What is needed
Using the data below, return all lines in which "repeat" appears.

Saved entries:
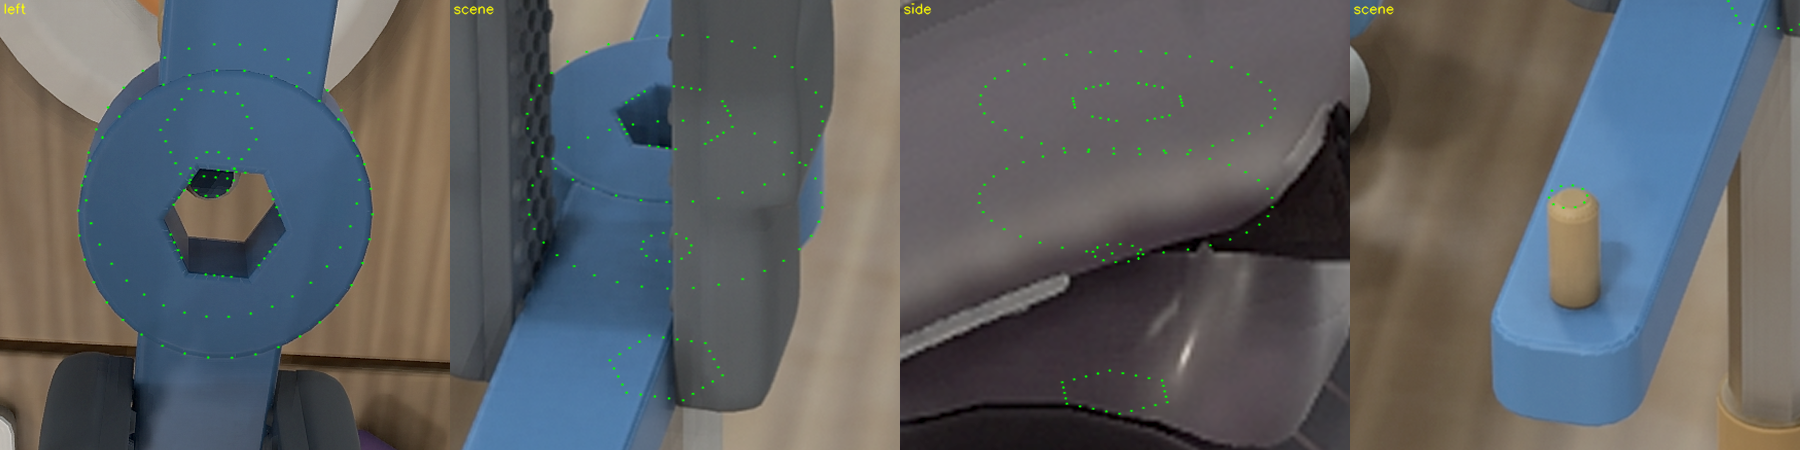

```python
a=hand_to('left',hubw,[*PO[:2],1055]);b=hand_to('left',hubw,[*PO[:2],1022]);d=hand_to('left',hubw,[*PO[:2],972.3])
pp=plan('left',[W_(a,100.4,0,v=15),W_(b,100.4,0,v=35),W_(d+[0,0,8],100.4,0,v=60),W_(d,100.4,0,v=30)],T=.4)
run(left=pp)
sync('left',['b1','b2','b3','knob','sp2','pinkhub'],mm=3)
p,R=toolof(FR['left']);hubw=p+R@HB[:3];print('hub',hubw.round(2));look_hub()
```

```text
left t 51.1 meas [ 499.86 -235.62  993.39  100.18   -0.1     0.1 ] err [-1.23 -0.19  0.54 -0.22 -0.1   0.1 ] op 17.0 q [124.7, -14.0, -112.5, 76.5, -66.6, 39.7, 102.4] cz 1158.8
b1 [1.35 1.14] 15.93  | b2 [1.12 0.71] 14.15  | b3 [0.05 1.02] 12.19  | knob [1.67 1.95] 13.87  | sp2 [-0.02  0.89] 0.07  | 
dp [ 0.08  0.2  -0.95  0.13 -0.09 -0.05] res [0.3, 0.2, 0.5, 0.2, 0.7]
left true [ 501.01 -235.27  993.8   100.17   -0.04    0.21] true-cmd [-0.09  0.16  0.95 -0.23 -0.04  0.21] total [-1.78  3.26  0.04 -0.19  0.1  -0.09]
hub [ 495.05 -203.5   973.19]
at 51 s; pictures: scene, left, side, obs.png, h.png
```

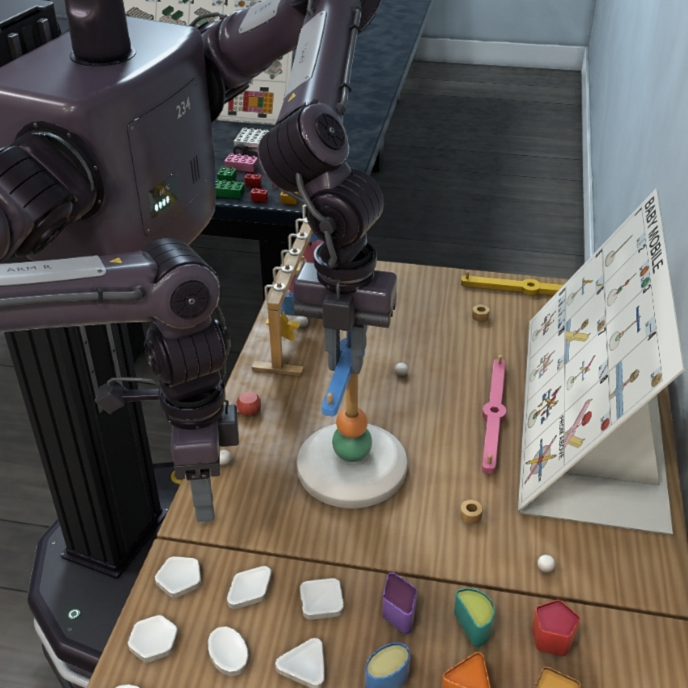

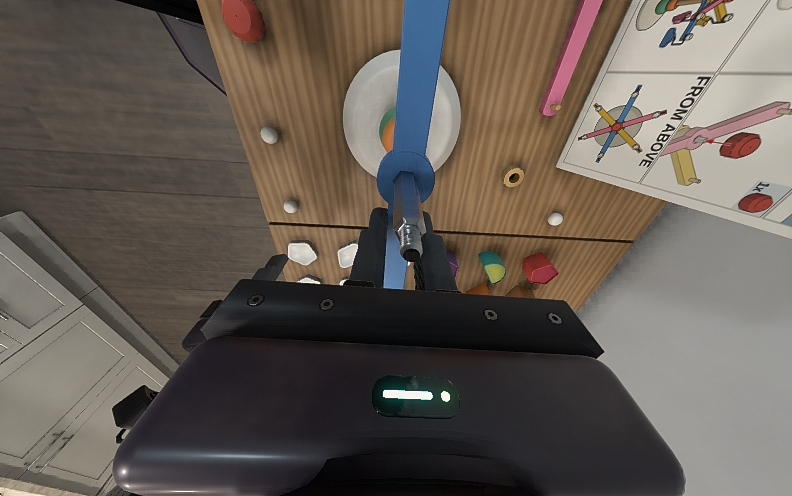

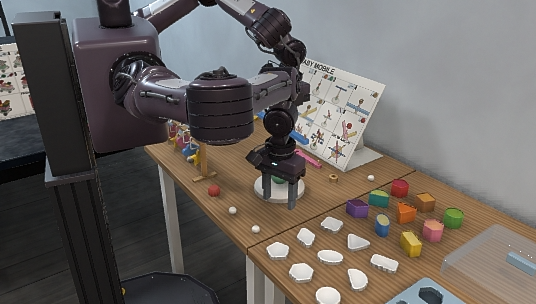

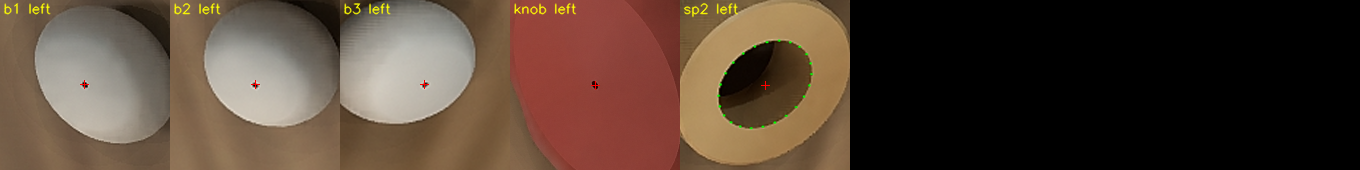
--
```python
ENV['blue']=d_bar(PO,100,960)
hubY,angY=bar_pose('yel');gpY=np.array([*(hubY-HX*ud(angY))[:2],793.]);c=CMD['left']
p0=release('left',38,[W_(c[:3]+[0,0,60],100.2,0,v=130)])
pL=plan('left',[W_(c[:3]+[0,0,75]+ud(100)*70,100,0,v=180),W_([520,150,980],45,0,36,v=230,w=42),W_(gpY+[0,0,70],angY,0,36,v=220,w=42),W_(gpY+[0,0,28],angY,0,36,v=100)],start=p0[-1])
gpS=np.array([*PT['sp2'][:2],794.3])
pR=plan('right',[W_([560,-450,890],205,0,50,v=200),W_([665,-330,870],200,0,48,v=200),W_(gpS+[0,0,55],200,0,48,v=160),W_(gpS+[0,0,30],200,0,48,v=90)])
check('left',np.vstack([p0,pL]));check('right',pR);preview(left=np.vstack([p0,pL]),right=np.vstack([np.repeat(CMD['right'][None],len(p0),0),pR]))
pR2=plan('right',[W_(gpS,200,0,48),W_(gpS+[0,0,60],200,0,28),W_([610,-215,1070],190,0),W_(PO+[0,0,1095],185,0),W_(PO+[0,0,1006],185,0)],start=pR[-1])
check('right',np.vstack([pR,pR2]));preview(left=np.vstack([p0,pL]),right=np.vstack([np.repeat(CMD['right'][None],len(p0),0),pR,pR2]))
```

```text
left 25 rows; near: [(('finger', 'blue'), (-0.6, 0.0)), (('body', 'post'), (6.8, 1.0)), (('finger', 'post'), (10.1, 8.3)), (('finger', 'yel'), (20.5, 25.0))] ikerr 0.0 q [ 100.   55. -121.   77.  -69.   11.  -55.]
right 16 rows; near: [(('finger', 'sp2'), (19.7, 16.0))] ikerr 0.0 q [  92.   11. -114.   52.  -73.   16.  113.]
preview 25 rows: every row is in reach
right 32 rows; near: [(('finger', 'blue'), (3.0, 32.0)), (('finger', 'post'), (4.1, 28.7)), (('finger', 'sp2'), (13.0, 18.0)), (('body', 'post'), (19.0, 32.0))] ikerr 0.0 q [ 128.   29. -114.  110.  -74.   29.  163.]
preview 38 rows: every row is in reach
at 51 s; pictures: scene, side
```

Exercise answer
check('left',np.vstack([p0,pL]));check('right',pR);preview(left=np.vstack([p0,pL]),right=np.vstack([np.repeat(CMD['right'][None],len(p0),0),pR]))
check('right',np.vstack([pR,pR2]));preview(left=np.vstack([p0,pL]),right=np.vstack([np.repeat(CMD['right'][None],len(p0),0),pR,pR2]))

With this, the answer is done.